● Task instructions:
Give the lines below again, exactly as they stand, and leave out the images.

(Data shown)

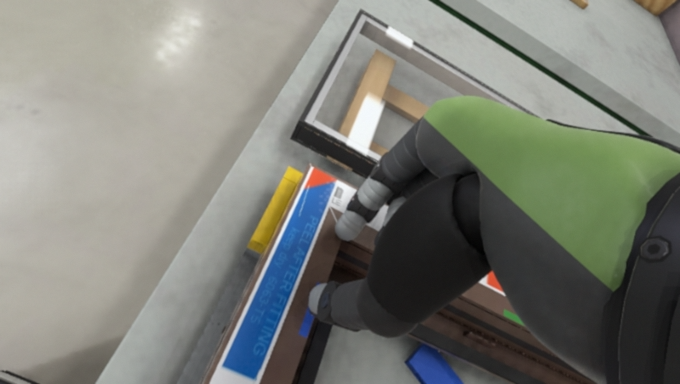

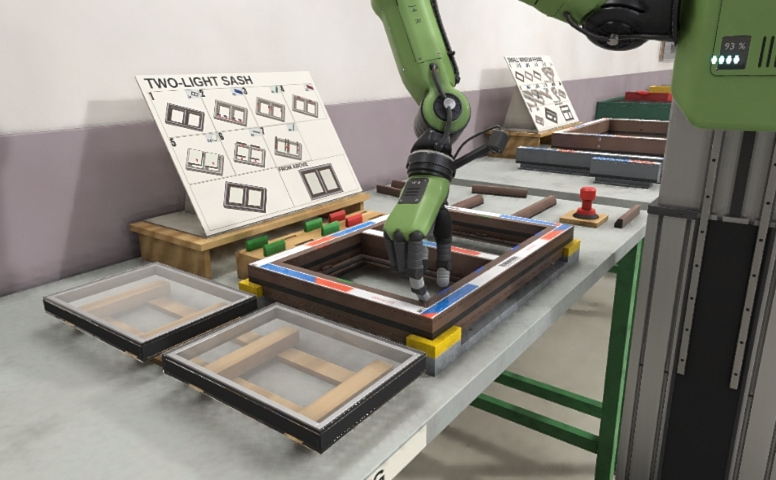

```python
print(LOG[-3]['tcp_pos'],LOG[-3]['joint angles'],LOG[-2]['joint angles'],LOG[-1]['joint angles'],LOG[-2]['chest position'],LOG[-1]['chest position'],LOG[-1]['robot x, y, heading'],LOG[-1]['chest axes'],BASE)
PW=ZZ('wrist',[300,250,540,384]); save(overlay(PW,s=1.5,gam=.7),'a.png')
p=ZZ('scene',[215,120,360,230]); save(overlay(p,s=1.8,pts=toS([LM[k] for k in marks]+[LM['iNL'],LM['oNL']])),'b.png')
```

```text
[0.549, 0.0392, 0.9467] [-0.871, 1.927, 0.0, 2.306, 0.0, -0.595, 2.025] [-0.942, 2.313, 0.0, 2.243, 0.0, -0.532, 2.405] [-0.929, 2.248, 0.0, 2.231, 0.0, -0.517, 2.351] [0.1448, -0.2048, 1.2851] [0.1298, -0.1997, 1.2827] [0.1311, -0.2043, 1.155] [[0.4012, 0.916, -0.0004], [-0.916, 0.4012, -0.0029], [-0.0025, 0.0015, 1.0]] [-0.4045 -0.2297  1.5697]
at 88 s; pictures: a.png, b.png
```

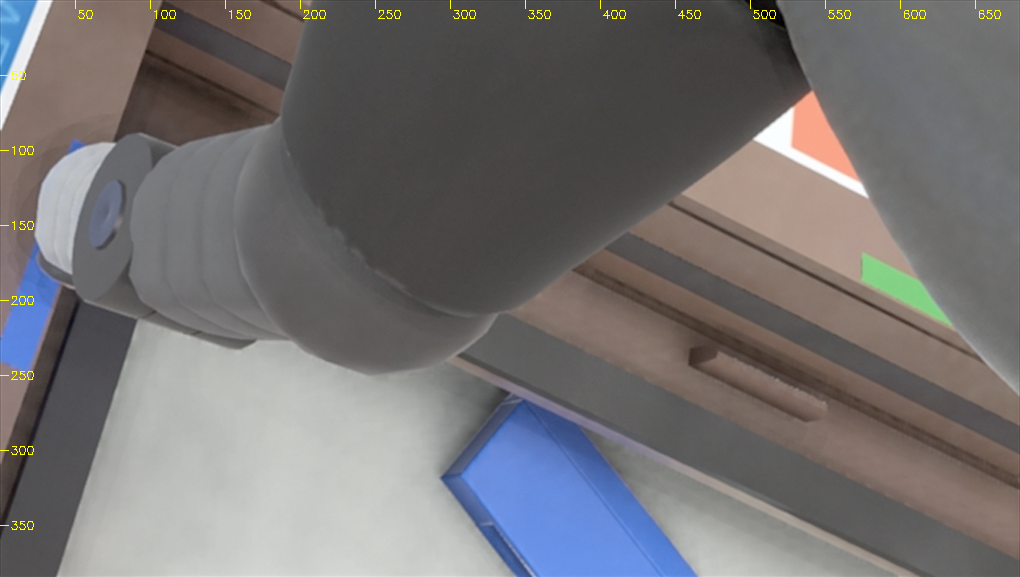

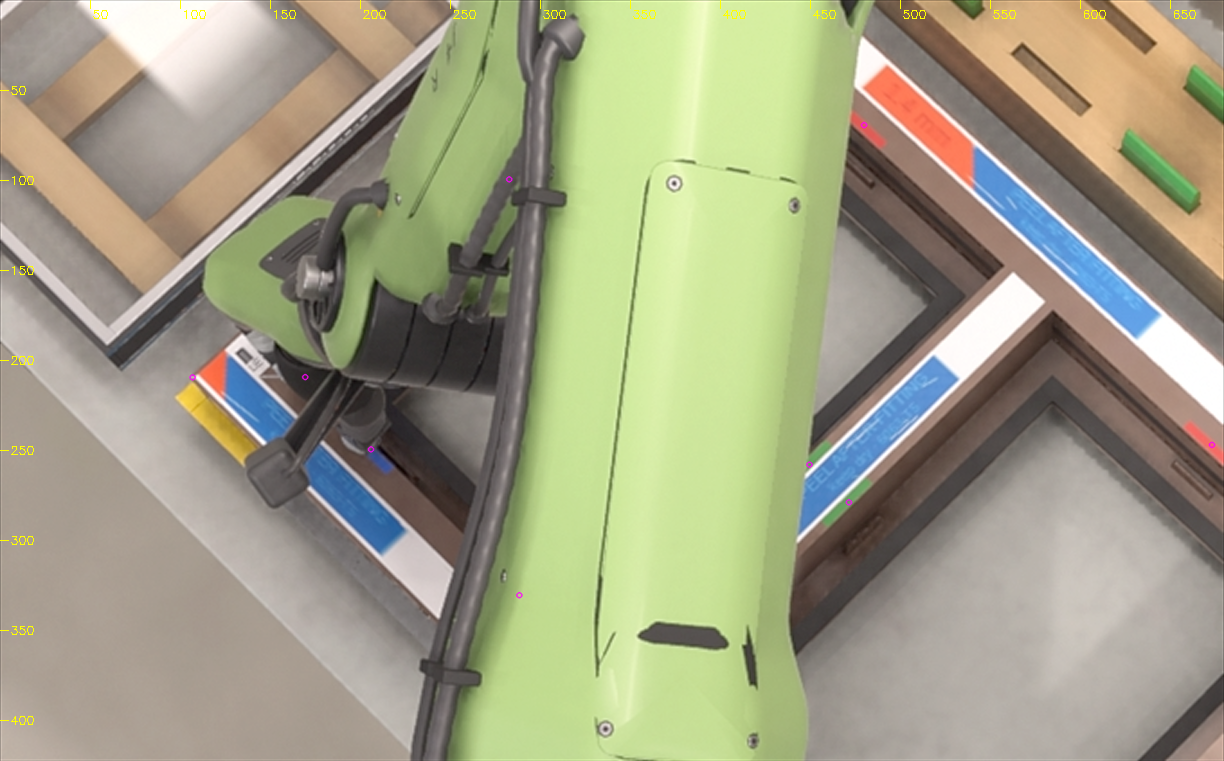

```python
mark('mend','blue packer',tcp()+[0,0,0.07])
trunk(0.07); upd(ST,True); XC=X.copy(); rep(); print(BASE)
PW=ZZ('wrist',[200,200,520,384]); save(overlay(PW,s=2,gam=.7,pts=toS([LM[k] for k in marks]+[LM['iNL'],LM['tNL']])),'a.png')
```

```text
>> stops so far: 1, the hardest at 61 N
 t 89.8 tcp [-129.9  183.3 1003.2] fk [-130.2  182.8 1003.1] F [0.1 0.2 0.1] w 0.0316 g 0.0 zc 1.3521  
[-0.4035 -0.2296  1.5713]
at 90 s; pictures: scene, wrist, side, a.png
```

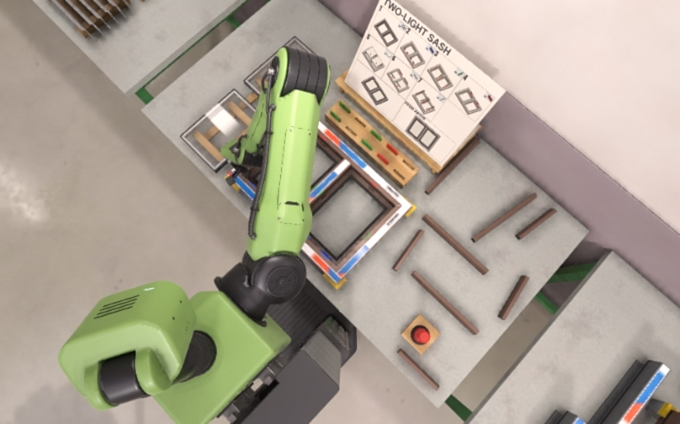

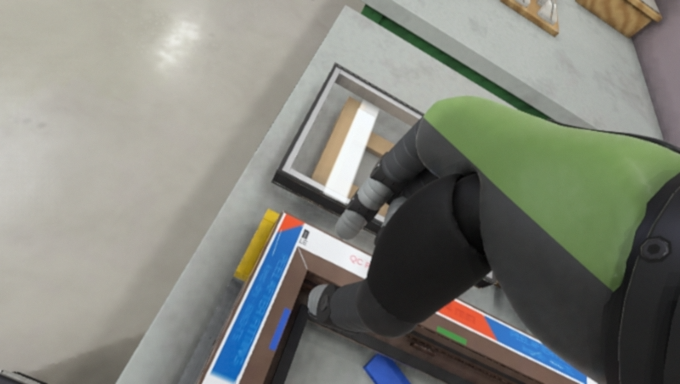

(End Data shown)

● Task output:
```python
print(LOG[-3]['tcp_pos'],LOG[-3]['joint angles'],LOG[-2]['joint angles'],LOG[-1]['joint angles'],LOG[-2]['chest position'],LOG[-1]['chest position'],LOG[-1]['robot x, y, heading'],LOG[-1]['chest axes'],BASE)
PW=ZZ('wrist',[300,250,540,384]); save(overlay(PW,s=1.5,gam=.7),'a.png')
p=ZZ('scene',[215,120,360,230]); save(overlay(p,s=1.8,pts=toS([LM[k] for k in marks]+[LM['iNL'],LM['oNL']])),'b.png')
```

```text
[0.549, 0.0392, 0.9467] [-0.871, 1.927, 0.0, 2.306, 0.0, -0.595, 2.025] [-0.942, 2.313, 0.0, 2.243, 0.0, -0.532, 2.405] [-0.929, 2.248, 0.0, 2.231, 0.0, -0.517, 2.351] [0.1448, -0.2048, 1.2851] [0.1298, -0.1997, 1.2827] [0.1311, -0.2043, 1.155] [[0.4012, 0.916, -0.0004], [-0.916, 0.4012, -0.0029], [-0.0025, 0.0015, 1.0]] [-0.4045 -0.2297  1.5697]
at 88 s; pictures: a.png, b.png
```



```python
mark('mend','blue packer',tcp()+[0,0,0.07])
trunk(0.07); upd(ST,True); XC=X.copy(); rep(); print(BASE)
PW=ZZ('wrist',[200,200,520,384]); save(overlay(PW,s=2,gam=.7,pts=toS([LM[k] for k in marks]+[LM['iNL'],LM['tNL']])),'a.png')
```

```text
>> stops so far: 1, the hardest at 61 N
 t 89.8 tcp [-129.9  183.3 1003.2] fk [-130.2  182.8 1003.1] F [0.1 0.2 0.1] w 0.0316 g 0.0 zc 1.3521  
[-0.4035 -0.2296  1.5713]
at 90 s; pictures: scene, wrist, side, a.png
```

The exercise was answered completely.